The ADF unit root test of variable stationarity has been reviewed in a number of research studies and most of these studies have arrived at the conclusion that the test suffers from low power. Thus, if we reconsider Equation (1) and focus on the term ‘ $\sum_{i = 1}^{m} θ_{3 i}$ Δ per capita GDP_t-i’, the problem arises with the choice of lags (m). If we select a lower number of lags, clearly autocorrelation would creep in the equation, while if we consider ‘m’ as too large, the power of test will be compromised (Fedorová, 2016).

In order to overcome the limitation of low power of this test, there is a need for a supplementary test of stationarity, and the results of these two must be used together before arriving at the decision whether a variable is stationary or not. Therefore, we carry out a second test of stationarity and the test chosen is the Kwiatkowski–Phillips–Schmidt–Shin (KPSS; 1992) test.
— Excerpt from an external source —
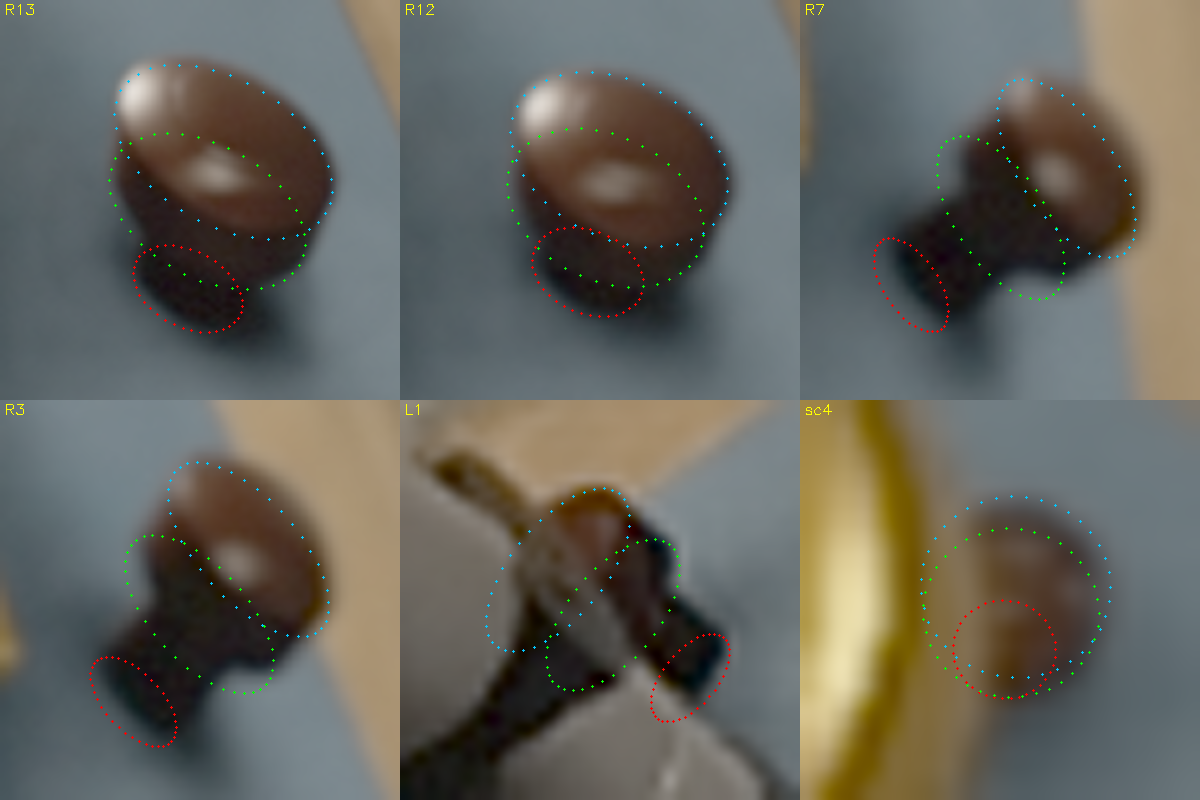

KPSS test develops the time series equation as

\begin{matrix} Y_{t} = d_{t} + r_{t} + ε_{t} \\ ε_{t} ~ i i d N (0, σ^{2} u_{t}) \end{matrix}

(6)

here ‘d_t’ is the deterministic trend and is given as d_t = $\sum_{i = 1}^{m} β_{i} t^{i}$ , where ‘m’ contains deterministic part of the model, ‘r_t’ is the usual random walk, that is r_t = r_t_-1 + u_t and the variance of random walk is given by $σ_{u}^{2}$ . The KPSS test is unique in the sense that it tests for stationarity with null hypothesis as I(0), while ADF and other tests test for null hypothesis as I(1) (Kwiatkowski et al., 1992)

Null hypothesis H₀: Random walk has ‘0’ variance, that is $σ_{u}^{2}$ =0

Alternative hypothesis H_a: Random walk has positive variance, that is $σ_{u}^{2}$ > 0

L M (ε_{t}) = (\sum_{t = 1}^{T} S_{t}^{2}) ​ {\hat{σ}}_{ε}^{2}

(7)

(Note: KPSS follows LM test of hypothesis)

where $S_{t} = \sum_{t = 1}^{T} {\hat{ε}}_{t}$ (t = 1, 2, 3,..T): the residuals are added (at each stage) to get partial sum of residuals (S_t); this is simply cumulative summing or summing up at each stage, for example S₅ would mean sum of first five residuals, S₆ as sum of first six residuals and so on. Now cumulation done at each stage is squared and the value obtained is divided by ${\hat{σ}}_{ε}^{2}$ where ${\hat{σ}}_{ε}^{2}$ is the estimate of the variance for the process ‘ε_t ’of Equation (6).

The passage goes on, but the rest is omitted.